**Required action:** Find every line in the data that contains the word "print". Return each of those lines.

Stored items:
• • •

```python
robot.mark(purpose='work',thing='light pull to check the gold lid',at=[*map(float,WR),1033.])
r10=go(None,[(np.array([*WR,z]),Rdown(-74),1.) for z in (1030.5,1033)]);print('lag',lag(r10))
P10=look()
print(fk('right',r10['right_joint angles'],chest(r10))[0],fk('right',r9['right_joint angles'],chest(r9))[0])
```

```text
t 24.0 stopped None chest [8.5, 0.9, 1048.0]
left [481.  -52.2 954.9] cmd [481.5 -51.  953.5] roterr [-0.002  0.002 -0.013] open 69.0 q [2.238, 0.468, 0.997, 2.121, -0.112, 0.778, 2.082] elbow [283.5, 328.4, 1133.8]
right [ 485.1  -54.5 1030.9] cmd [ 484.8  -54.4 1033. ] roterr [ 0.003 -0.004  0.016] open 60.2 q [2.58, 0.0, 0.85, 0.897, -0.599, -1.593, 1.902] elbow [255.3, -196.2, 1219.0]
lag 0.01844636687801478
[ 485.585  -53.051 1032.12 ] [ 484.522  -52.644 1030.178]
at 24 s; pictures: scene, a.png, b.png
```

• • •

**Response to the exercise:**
r10=go(None,[(np.array([*WR,z]),Rdown(-74),1.) for z in (1030.5,1033)]);print('lag',lag(r10))
print(fk('right',r10['right_joint angles'],chest(r10))[0],fk('right',r9['right_joint angles'],chest(r9))[0])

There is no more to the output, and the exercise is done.